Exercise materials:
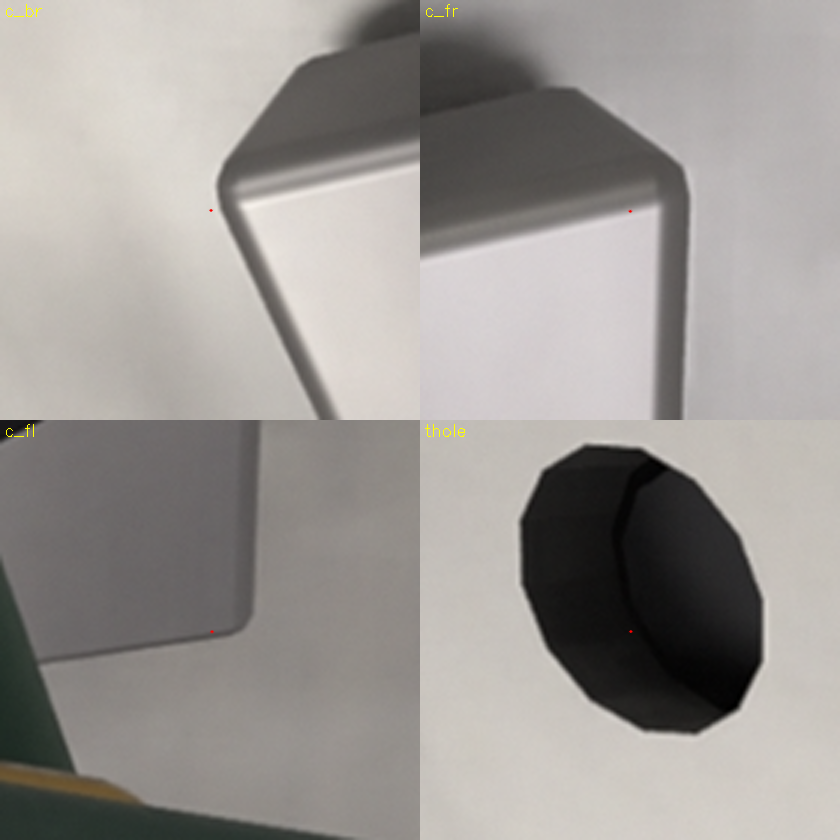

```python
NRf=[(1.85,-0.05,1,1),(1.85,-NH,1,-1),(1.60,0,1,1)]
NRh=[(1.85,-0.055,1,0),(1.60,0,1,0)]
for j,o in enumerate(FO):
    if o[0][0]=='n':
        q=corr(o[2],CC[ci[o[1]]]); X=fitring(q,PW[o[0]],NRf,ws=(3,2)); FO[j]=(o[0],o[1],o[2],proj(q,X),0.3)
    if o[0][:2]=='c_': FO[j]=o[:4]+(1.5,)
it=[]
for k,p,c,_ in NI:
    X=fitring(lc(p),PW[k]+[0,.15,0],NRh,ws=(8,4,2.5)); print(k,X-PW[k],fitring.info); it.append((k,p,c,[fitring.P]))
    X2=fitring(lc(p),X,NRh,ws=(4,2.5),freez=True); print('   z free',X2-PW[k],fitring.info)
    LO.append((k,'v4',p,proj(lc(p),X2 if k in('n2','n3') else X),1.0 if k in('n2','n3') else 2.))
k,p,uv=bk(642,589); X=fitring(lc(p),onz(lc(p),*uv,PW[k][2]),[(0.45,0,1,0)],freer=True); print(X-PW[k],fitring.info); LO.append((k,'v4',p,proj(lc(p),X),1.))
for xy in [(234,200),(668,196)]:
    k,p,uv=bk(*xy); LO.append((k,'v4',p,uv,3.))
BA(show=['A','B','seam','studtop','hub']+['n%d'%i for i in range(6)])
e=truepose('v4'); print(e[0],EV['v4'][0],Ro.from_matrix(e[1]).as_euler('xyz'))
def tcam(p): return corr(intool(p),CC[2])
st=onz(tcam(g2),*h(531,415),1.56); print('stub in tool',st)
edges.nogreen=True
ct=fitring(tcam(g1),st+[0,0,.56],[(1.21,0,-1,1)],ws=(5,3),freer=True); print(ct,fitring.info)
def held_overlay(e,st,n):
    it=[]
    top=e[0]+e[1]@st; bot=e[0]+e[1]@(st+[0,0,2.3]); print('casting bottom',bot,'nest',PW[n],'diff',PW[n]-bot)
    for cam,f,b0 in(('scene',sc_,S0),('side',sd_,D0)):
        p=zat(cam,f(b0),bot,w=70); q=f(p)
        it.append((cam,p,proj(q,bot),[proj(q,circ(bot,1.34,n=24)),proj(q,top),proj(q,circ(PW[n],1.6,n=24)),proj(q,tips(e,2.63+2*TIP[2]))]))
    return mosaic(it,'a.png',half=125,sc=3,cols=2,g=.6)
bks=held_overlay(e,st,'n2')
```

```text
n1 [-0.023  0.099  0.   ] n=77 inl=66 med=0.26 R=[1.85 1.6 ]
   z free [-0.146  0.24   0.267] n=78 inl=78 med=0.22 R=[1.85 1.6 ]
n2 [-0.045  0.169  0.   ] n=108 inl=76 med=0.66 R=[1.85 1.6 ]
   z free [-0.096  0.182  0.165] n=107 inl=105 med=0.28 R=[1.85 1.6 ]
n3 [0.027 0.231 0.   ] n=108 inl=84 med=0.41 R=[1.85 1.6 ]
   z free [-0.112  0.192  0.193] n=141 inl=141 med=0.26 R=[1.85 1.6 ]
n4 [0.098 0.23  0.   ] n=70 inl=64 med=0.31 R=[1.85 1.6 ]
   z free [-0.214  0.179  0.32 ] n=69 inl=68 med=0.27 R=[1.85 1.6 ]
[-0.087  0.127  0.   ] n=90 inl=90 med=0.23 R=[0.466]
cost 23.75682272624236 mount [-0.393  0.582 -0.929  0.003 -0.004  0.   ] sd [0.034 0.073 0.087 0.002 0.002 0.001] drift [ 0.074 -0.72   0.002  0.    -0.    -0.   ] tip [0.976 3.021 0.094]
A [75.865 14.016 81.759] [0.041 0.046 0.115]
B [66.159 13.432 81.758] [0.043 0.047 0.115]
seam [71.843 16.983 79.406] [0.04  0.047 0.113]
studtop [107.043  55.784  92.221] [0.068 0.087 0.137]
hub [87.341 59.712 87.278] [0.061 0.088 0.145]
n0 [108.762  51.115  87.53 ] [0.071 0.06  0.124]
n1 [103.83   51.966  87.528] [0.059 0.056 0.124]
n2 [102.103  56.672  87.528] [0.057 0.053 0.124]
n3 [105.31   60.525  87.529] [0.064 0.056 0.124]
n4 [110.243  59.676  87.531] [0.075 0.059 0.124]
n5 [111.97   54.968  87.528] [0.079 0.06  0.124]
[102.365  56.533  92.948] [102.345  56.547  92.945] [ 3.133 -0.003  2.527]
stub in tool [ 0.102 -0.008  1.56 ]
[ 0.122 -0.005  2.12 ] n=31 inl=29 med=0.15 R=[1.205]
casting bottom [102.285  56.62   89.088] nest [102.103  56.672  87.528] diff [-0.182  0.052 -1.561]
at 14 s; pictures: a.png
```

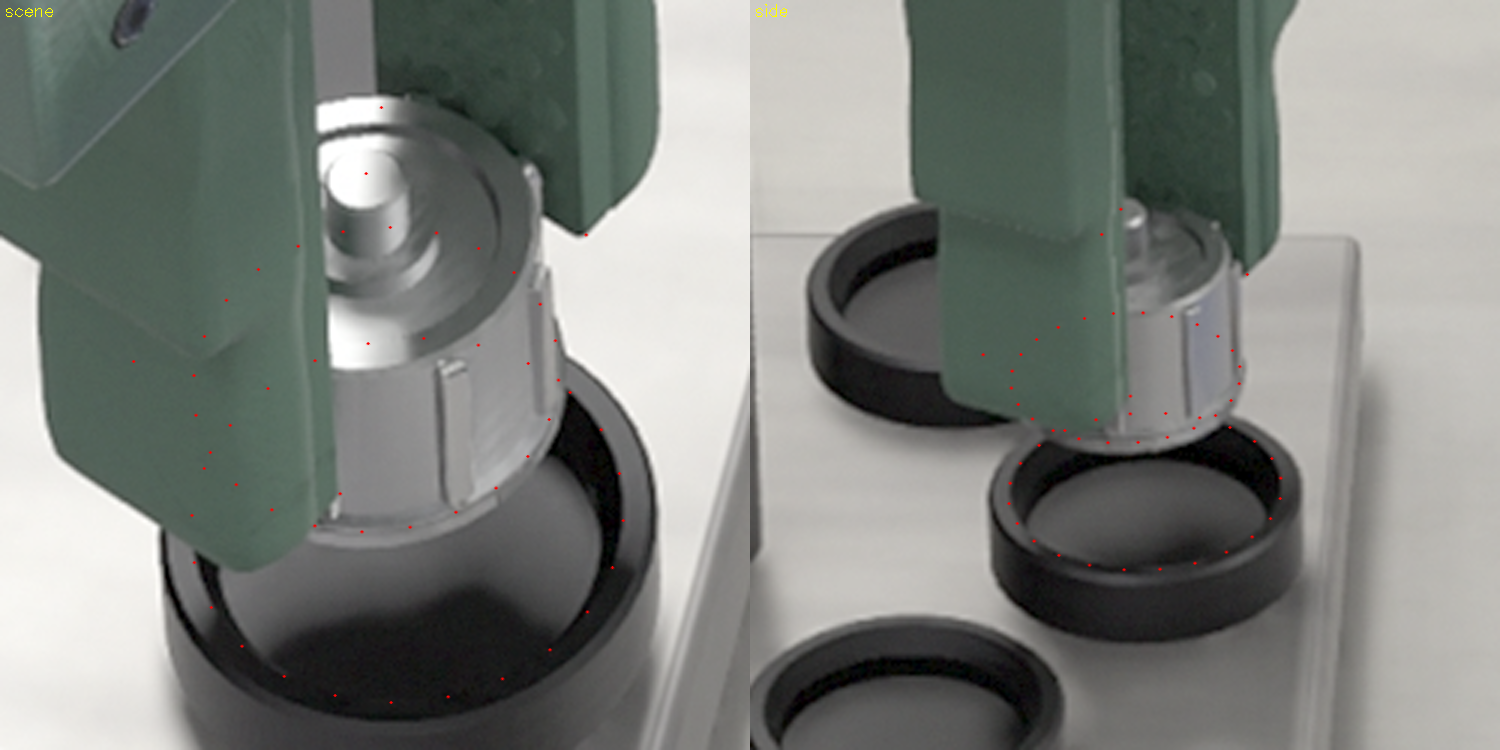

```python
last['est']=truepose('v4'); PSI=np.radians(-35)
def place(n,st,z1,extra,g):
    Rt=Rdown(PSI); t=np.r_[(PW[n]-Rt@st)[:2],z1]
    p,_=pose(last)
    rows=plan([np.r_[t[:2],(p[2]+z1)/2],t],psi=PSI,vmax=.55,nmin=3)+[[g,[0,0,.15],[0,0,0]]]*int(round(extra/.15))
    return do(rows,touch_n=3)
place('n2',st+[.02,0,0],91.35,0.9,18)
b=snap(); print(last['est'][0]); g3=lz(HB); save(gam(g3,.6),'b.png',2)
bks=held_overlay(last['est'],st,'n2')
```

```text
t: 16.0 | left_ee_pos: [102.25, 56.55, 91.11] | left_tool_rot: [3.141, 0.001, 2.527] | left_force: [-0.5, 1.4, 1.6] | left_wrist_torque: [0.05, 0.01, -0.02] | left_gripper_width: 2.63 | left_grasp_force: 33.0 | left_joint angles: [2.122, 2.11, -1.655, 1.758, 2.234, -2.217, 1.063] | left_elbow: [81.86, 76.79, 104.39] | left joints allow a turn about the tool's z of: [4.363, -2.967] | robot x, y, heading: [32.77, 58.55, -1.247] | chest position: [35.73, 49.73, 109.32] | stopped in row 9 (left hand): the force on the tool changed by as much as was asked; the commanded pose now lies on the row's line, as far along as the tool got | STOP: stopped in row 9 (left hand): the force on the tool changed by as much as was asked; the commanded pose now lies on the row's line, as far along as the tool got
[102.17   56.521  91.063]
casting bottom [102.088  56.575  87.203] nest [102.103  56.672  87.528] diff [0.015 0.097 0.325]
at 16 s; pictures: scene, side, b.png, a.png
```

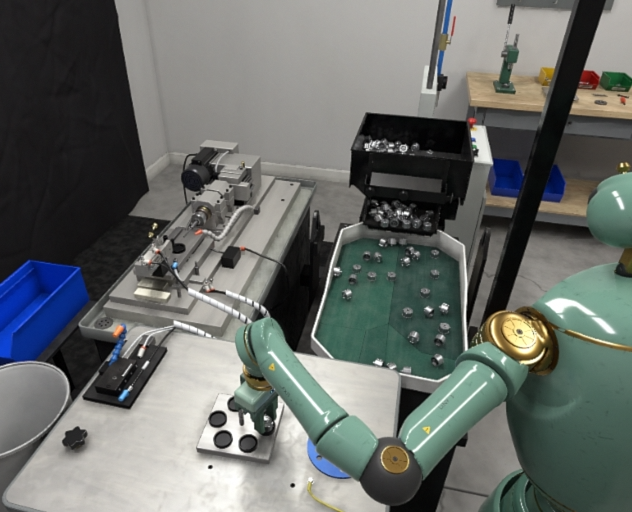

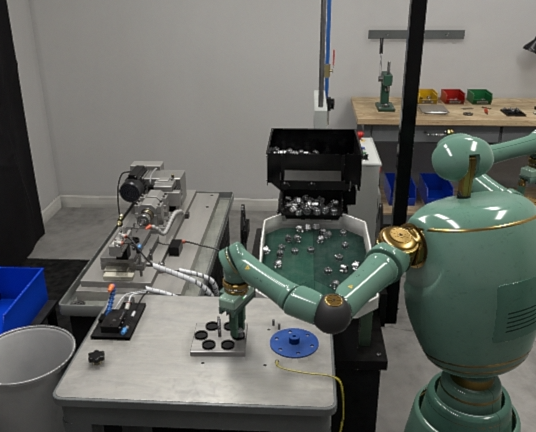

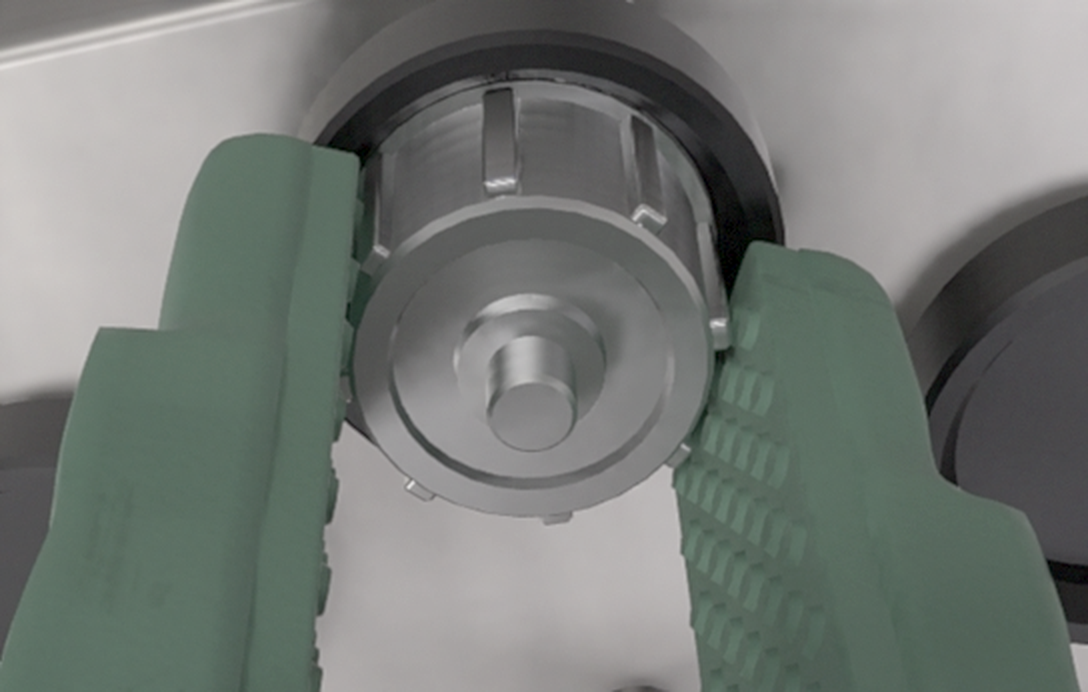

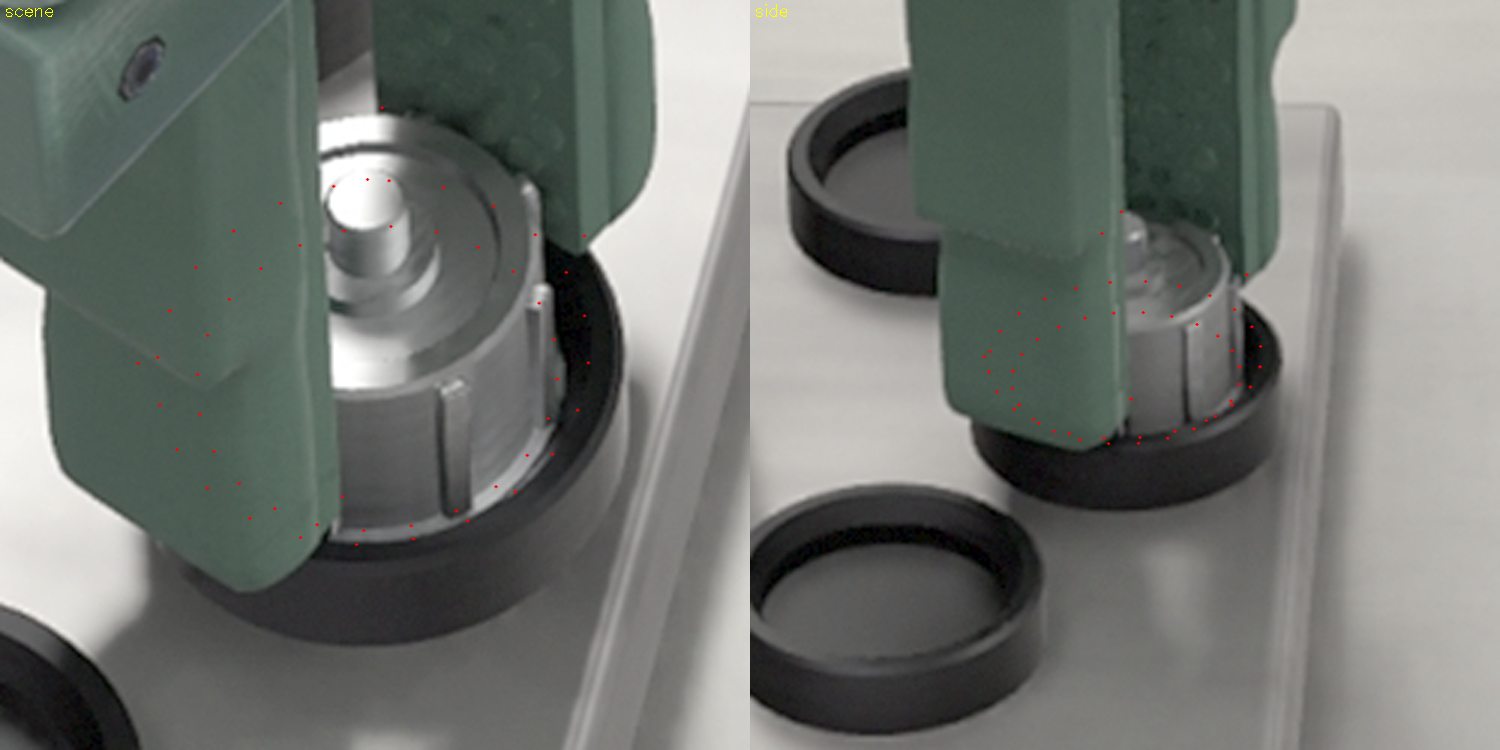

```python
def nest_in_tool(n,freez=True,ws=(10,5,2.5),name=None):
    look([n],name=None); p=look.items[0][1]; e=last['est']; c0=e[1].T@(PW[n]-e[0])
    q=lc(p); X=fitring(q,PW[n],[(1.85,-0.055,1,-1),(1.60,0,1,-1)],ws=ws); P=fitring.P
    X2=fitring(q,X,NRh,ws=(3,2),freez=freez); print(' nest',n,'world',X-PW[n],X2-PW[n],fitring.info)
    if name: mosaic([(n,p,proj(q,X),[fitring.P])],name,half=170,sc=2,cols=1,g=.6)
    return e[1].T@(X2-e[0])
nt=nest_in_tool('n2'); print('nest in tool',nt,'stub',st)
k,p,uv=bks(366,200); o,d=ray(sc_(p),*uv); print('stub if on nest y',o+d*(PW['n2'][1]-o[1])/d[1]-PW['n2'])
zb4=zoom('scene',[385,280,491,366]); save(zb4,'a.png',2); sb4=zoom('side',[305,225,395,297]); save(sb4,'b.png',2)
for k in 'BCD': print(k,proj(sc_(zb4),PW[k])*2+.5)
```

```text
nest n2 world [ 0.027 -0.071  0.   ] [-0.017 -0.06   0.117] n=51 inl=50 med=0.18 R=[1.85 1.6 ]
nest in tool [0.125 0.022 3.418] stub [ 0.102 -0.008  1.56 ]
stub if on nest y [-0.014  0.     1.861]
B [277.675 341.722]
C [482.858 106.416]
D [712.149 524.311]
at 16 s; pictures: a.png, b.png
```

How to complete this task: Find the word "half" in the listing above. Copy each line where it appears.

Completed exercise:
    return mosaic(it,'a.png',half=125,sc=3,cols=2,g=.6)
    if name: mosaic([(n,p,proj(q,X),[fitring.P])],name,half=170,sc=2,cols=1,g=.6)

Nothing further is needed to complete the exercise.